Сегодня внезапно начинается косой весенний ливень, превращая пыль и цветочную пыльцу в кашу, молотя в стеклянную крышу студии, где Нессим сидит над портретным эскизом своей жены. Он пишет ее сидящей перед огнем с гитарой в руках, с горлом, схваченным крапчатым шарфом, и склоненной поющей головой. Мешанина ее голоса оживает где-то в мозжечке, подобно звукозаписи землетрясения, проигрываемой от конца к началу. Грандиозная стрельба из луков над парками, в которых туго согнуты пальмы, мифология желтогривых волн, атакующих Фарос. Ночью город полон новыми звуками, толчками и ударами ветра, пока вы не чувствуете, что он превратился в корабль, стонущий и скрипящий при каждом новом насилии погоды.

Как раз такую погоду любит Скоби. Лежа в кровати, он будет нежно поглаживать свой телескоп, поворачивая печальный глаз на пустую стену крошащегося илового кирпича, заслоняющую вид на море.

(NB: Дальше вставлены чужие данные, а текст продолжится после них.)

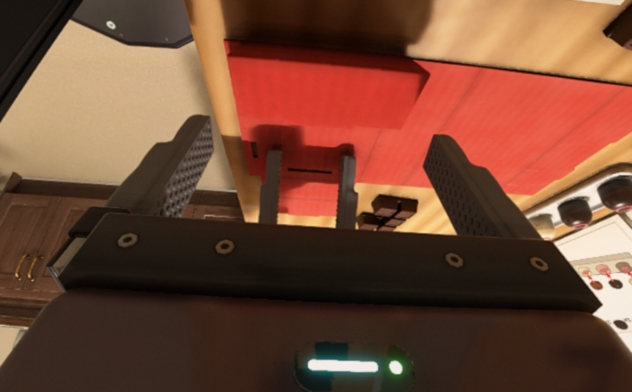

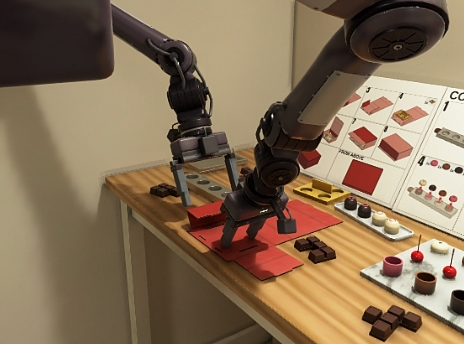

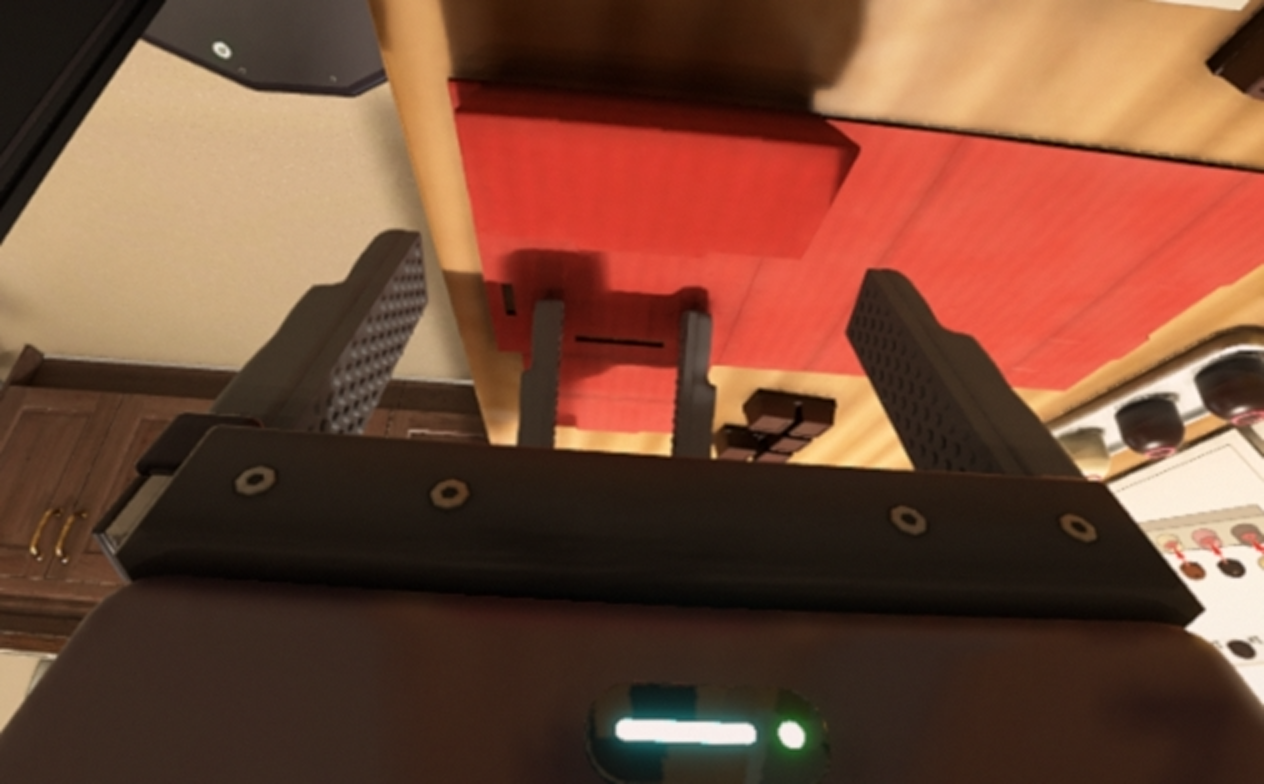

Скоби подбирается к семидесяти и до сих пор боится умереть; единственное его опасение — что в одно прекрасное утро он проснется и обнаружит, что лежит мертвый — капитан-лейтенант Скоби. Для него каждое утро, когда водоносы своим предрассветным криком его пробуждают — суровый удар. Он говорит, что мгновение не отваживается открыть глаза. Держа их крепко закрытыми (из опасения, что они могут открыться на воинство небесное или славящих Господа херувимов), он судорожно нащупывает десертный столик позади кровати и сграбастывает свою трубку. Она всегда набита с прошлого вечера и открытая коробка спичек лежит от нее неподалеку. Первая затяжка матросским жевательным табаком возвращает ему и самообладание, и зрение. Он глубоко вздыхает, благодарный за обретенную уверенность. Он улыбается. Он радуется про себя. Натягивая до ушей тяжелую баранью шкуру, служащую ему одеялом, он поет свою маленькую триумфальную победную песнь, посвященную утру, голосом, дребезжащим, как оловянная фольга. «Замолчи бабуинчик! Пусть говорит ваша мать».

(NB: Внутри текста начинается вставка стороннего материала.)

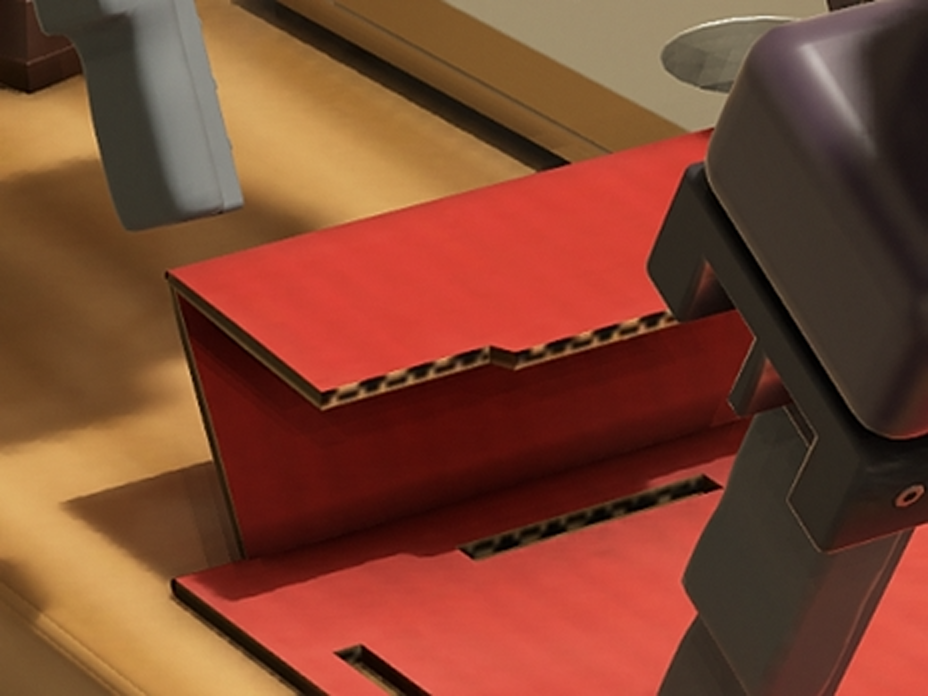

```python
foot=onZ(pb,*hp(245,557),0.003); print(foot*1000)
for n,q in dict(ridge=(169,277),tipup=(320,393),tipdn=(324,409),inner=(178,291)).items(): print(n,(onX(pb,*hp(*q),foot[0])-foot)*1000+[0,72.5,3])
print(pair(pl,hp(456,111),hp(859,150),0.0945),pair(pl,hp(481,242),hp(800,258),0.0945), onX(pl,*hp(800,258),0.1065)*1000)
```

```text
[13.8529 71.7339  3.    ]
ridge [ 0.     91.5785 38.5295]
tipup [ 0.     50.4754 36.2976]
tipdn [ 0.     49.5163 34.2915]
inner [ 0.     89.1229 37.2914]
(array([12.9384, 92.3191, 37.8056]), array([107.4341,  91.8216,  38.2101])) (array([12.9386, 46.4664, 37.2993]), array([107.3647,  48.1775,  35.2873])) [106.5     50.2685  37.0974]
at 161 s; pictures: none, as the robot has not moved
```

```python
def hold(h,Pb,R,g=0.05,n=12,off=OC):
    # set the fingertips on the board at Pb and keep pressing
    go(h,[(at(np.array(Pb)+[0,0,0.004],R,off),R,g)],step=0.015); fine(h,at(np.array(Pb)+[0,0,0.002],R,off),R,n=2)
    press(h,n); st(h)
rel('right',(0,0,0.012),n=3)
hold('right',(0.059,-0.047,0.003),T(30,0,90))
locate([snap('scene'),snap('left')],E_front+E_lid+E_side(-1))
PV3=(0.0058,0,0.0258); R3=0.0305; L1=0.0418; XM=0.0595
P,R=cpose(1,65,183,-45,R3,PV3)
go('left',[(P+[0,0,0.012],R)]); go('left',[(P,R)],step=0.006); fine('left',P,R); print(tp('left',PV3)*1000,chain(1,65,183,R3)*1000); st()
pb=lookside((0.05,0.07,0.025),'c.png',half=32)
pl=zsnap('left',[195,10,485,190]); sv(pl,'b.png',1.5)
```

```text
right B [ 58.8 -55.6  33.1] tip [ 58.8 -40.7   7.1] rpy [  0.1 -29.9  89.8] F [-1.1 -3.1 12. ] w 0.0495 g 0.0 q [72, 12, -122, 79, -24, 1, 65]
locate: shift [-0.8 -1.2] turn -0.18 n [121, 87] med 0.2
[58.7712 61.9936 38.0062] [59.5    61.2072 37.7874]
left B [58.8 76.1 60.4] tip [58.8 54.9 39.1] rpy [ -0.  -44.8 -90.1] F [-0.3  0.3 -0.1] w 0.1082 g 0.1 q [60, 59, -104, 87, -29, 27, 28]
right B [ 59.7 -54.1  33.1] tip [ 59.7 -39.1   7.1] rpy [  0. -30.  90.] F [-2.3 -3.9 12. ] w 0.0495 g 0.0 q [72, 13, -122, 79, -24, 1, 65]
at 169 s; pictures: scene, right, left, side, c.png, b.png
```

Его отвислые щеки трубача розовеют от такого усилия. Обретя опору, он обнаруживает у себя неизбежную головную боль. Язык дерет от бренди, выпитого прошедшей ночью. Но перспектива прожить еще один день гораздо весомее любых неурядиц. «Замолчи, бабуинчик…» и прочее замирает на его искусственных зубах. Он помещает морщинистые пальцы на грудь и ублажает себя звуком работающего сердца, поддерживающего неровную циркуляцию, недостатки которой, реальные или воображаемые — не знаю, компенсируются бренди в ежедневных и почти смертельных дозах. Он очень горд своим сердцем. Если вы когда-нибудь навестите его, лежащего в постели, он почти наверняка схватит вашу руку своей роговой клешней и заставит его пощупать: «Бычья сила, да?! Высший класс!» Вы впихиваете руку внутрь его дешевенькой пижамы, дабы исследовать эти печальные, тупые, отдаленные, короткие глухие сигналы жизни — сердце в утробе, на седьмом месяце. Он застегивает свою пижаму на все пуговицы с трогательной гордостью и издает фальшивый крик животного здоровья. «Прыгает прямо из постели, как лев!» — это еще одна его фраза. Вы не сможете ощутить всего шарма этого человека, пока по-настоящему его не увидите, — дважды согнутого ревматизмом, выползающего из грубых полотняных простыней, как суша, обнаженная отступившим морем. Только в самые теплые месяцы года его кости настолько отогреваются, что позволяют ему встать вполне прямо. В летние полдни он прогуливается в парке: маленький череп, сияющий как второе, меньшее солнце, вересковая трубка, торчащая в небеса, челюсть, застывшая в неистовой гримасе непристойного здоровья.